Wow! Itu manusia apa komputer.
"Lu yakin ga ngefans rei?", irene sinis memandang reiva.
"Hehehe, dulu iya. Tapi...." reiva memelankan suaranya, padahal tidak ada orang lagi di area kebangsaan dan sejarah di perpustakaan ini.
"Please, jangan bilang siapa-siapa", reiva berbisik. Aku dan irene mendekatkan kepala kami.
"Sebenarnya.... kak juna itu sepupu jauh dari mama aku"

Aku dan irene berpandangan. "Aelah reiva, kirain apaan!", irene langsung ngupil cuek. Seandainya dia tidak secantik barbie asia pasti aku sudah ilfil.

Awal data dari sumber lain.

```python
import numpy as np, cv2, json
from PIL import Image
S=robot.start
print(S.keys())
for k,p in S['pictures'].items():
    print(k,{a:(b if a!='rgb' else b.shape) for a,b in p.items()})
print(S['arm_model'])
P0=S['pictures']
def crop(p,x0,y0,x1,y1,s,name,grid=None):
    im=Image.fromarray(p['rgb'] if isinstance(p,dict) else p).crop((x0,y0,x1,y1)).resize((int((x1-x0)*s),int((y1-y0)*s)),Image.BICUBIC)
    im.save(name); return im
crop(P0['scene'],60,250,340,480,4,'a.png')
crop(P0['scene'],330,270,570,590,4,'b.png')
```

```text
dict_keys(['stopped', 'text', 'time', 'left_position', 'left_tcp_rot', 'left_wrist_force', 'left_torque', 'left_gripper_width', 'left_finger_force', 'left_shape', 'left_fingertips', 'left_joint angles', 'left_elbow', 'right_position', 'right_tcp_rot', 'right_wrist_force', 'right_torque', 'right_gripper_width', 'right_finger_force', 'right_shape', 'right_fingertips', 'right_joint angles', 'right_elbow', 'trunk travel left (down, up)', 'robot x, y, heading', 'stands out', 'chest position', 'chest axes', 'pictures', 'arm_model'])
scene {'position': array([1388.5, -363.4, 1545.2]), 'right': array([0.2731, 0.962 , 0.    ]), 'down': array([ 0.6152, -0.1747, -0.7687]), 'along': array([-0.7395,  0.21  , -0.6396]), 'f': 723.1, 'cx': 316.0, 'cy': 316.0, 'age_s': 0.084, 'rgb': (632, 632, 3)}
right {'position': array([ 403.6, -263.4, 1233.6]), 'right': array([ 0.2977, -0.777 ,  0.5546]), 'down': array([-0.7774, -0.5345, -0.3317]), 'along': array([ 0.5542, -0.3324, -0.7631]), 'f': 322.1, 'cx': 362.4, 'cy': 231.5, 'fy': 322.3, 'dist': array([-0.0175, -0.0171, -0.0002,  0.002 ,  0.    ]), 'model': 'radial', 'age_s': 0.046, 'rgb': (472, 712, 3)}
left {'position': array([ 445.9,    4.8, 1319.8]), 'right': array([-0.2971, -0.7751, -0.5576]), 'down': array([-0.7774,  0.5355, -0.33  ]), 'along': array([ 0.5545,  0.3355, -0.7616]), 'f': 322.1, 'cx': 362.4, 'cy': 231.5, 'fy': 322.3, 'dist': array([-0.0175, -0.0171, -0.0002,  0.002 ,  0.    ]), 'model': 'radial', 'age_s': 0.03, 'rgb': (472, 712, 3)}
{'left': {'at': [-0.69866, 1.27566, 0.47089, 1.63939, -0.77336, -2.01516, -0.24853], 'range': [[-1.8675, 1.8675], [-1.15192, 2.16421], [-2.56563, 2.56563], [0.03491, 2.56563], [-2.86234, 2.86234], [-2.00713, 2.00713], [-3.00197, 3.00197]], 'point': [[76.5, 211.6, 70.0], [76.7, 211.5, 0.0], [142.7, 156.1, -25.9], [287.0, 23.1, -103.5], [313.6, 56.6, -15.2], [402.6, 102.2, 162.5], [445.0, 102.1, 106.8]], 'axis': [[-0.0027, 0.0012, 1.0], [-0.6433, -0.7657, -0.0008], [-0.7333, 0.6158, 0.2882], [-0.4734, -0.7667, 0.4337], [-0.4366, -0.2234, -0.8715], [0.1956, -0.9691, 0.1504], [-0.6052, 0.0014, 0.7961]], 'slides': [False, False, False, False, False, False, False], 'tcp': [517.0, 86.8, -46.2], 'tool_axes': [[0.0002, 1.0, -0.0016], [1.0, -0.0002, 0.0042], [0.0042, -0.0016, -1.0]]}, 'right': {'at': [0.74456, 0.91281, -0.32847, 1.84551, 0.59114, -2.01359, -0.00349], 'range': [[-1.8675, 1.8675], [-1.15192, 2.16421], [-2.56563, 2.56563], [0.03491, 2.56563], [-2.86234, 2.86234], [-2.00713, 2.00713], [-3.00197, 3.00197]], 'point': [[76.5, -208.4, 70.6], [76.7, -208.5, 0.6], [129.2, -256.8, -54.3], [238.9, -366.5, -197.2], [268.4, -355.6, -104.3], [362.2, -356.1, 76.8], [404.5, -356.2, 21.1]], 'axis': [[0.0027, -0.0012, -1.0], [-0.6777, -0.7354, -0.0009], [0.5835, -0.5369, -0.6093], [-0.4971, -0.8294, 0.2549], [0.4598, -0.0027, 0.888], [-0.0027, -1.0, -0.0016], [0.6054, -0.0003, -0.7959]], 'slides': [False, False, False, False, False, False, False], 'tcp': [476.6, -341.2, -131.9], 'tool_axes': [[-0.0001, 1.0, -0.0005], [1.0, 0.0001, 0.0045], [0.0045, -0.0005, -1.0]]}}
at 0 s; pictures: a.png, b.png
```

"Pssssttt!!", reiva sedikit panik.
"Jangan sampai ada yang tahu. Kalian kan tahu sendiri, julukan mereka".
"A TEAM?", sahut ku biasa.
"Psssttttt", kali ini irene dan reiva ikut mengingatkan.
"Des, kalau bahas itu hati-hati. Ketua fans club si Ratu bisa-bisa denger", reiva berbisik.
"Ratu? Anak 1-A?", jawabku ringan. Aku memang tidak tahu apa-apa.
"Sekelasmu dong", aku memandang irene, dia juga A team.
"Aku bukan A team. Amit-amit!", irene menghela nafas, kakinya dinaikkan keatas meja dan bersandar di kursi, plek percis preman tampang barbie.
"Gak semua yang dikelas A masuk ke A team des... ", reiva berbisik.

Teeeetttt! Bel berbunyi.
"Yuk yuk!", kami bergegas meninggalkan perpuskaan berlari di koridor dan tertawa.
"Desyca, kamu bongsor tapi lemot amat sih!", irene mengejekku karena selalu lari terakhir.
Dan reiva harus menggandeng tanganku agar lariku lebih cepat.